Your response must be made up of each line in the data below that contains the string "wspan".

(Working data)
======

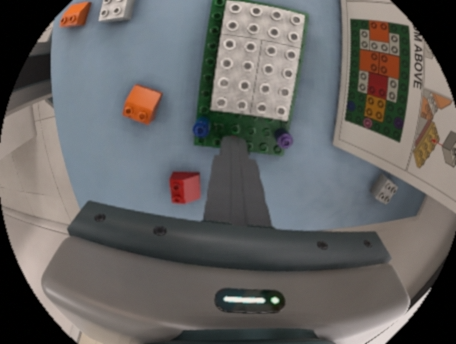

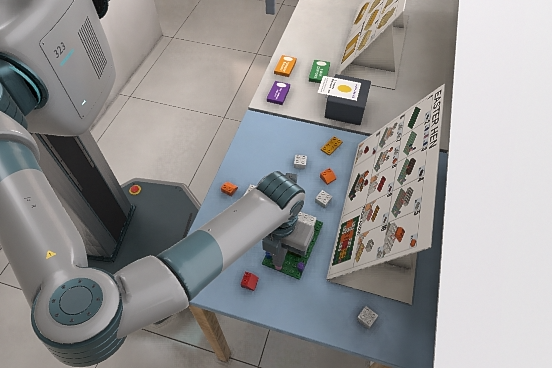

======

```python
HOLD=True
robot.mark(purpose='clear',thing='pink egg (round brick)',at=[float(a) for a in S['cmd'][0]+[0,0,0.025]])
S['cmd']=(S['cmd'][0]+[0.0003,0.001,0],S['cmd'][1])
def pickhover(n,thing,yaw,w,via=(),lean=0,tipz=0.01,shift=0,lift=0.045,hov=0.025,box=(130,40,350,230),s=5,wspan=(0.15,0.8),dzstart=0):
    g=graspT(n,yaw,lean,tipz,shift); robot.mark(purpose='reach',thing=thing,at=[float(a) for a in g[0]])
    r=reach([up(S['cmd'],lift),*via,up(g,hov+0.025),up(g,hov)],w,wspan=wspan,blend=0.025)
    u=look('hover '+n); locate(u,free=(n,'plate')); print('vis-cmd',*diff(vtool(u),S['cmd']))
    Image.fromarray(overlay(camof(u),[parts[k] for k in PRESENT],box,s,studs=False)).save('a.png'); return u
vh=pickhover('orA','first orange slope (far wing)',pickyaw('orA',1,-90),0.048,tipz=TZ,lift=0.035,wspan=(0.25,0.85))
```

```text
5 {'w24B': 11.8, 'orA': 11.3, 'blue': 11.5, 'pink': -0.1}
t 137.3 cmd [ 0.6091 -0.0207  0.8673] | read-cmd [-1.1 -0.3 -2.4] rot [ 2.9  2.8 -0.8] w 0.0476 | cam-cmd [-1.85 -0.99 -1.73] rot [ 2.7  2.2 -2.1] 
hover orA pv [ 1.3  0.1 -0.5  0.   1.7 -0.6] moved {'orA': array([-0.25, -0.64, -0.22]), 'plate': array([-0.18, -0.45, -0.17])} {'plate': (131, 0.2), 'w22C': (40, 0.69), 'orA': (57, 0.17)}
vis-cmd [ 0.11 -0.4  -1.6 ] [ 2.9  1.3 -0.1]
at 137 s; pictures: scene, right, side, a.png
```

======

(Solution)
def pickhover(n,thing,yaw,w,via=(),lean=0,tipz=0.01,shift=0,lift=0.045,hov=0.025,box=(130,40,350,230),s=5,wspan=(0.15,0.8),dzstart=0):
    r=reach([up(S['cmd'],lift),*via,up(g,hov+0.025),up(g,hov)],w,wspan=wspan,blend=0.025)
vh=pickhover('orA','first orange slope (far wing)',pickyaw('orA',1,-90),0.048,tipz=TZ,lift=0.035,wspan=(0.25,0.85))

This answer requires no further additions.